Editorial: Elephant ‘extremists’ in Seattle now feeling vindicated
Danny Westneat of the Seattle Times wrote a column, describing the history and relationship between elephant welfare activists and the zoo. Read the full column in the Seattle Times. Here is an excerpt:
Locally, the story is cringe-worthy. Berens revealed that Woodland Park Zoo has artificially inseminated the elephant Chai 112 times without a birth. Then there’s a sure sign the zoos know they have a problem. They are resorting to spin and PR campaigns to attack their critics.
Berens described one: When the Association of Zoos and Aquariums decided that, despite a soaring elephant death toll, they were going to “speak and act with a unified voice” in claiming the elephants were thriving. Central to the plan was marginalizing critics of elephant captivity as “extremists.”
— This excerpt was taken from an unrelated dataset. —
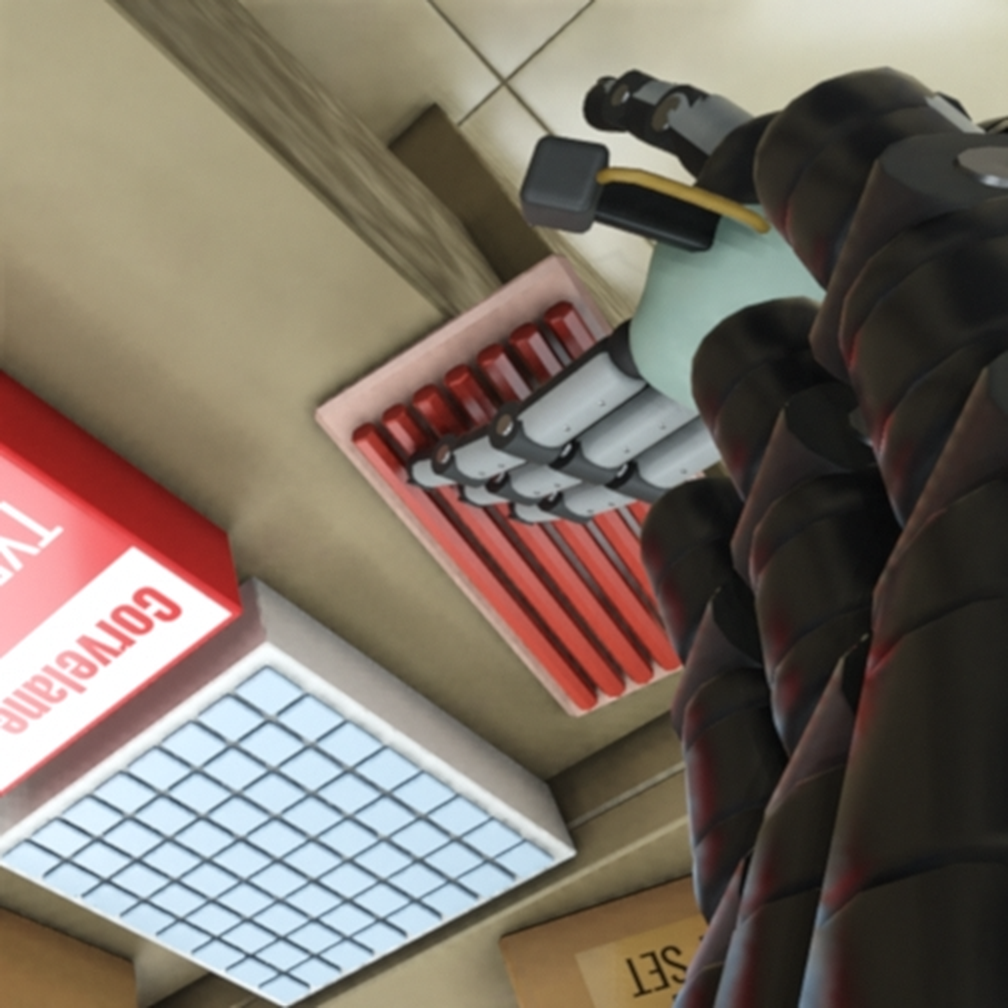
It wasn’t long before that was put into action here. A member of the Woodland Park Zoo board used that exact phrasing in a letter to the Seattle City Council, which Fortgang shared with me. It claimed activists here were essentially a front for an “organized, well-funded movement by animal rights extremist groups” with the sole mission to “attack zoos.”
One councilman, Richard Conlin, fired back. He scolded the zoo for using “the pejorative ‘extremist’ ” as a blunt instrument to beat down legitimate questions.
This column is in part a reaction to the recent Seattle Times multi-part expose on the WPZ elephants.